You Have Fifteen Minutes to Get It Right

Thanks to the arcane magicks of Discover web producer Gemma Shusterman, this blog now offers the latest in commenting technology: the ability to edit your own comments! That’s right: after you type in the comment and hit “Submit,” for the next fifteen minutes you will be able to go back and change what you wrote. We expect that this will totally eliminate the appearance of typos or mistakes of judgment in any further comments. (Note that, in order to actually leave a comment, you have to click on the post title.)

You’ll also notice that the name of the author now appears at the top of the post, which is very helpful. We have a list of upgrades we’re trying to gradually implement, in order to make your blog-reading experience as pleasant as possible.

15 Comments

15 thoughts on “You Have Fifteen Minutes to Get It Right”

  1. While the edit-after-posting option is excellent, it doesn’t seem like a complete replacement for the (missing) “Preview” button.

    Edit: the ticking countdown timer is nice, if a little unnerving!

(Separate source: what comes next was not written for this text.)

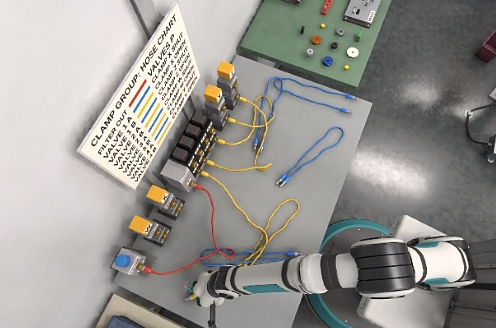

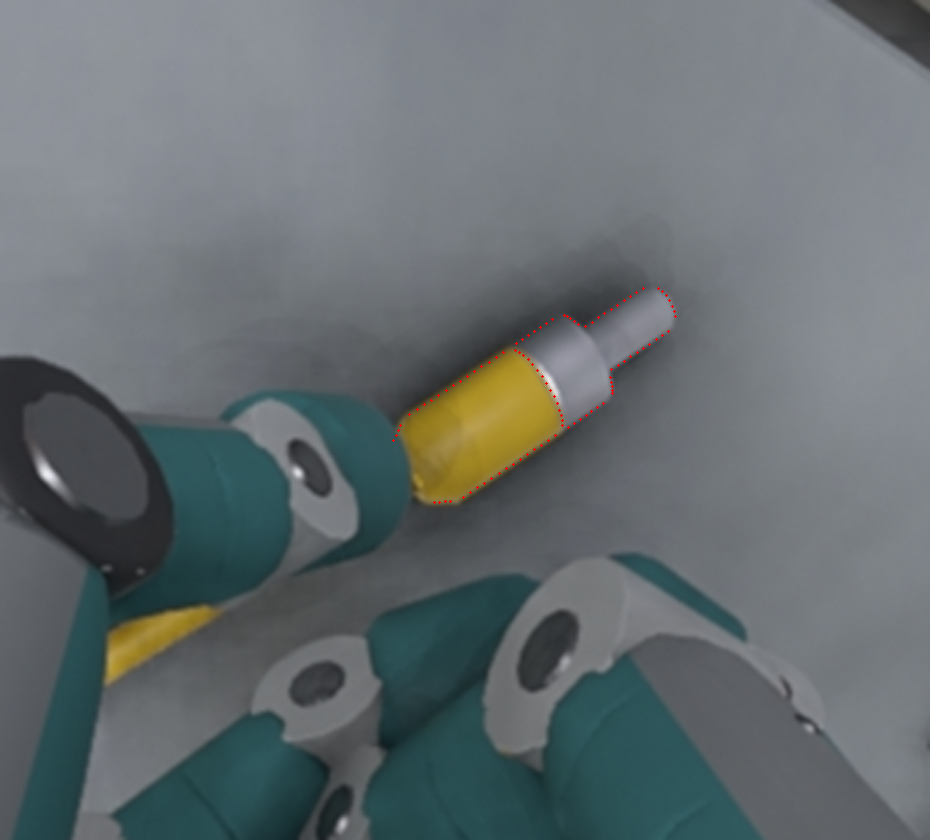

  2. I don’t get the ads here at home, but at work (shush!) I was mildly surprised to the see a Templeton ad here on Discover. I take it they’re accepted in the same spirit and the “2012 WILL KILL US ALL!! DOOM!! DOOM!! DOOM!!” ads on Universe Today.

  3. Templeton’s money helps keep the magazine going, just like anyone else’s would. I’m not especially thrilled with it, but it’s a complicated issue — I hope to post about it in more detail soon.

  4. Hmm, I actually preferred the author name at the end.. I would read articles and spend the whole article trying to guess who the author was, then check if I got it right 🙂

  5. THANK YOU! I strongly prefer author links at the top.

    Now if only the ” comments” in the header were actually a link to the comments…. 🙂

  6. Now if only the “ comments” in the header were actually a link to the comments…

    The bloggy overlords are aware of that feature, and will hopefully get us a patch soon.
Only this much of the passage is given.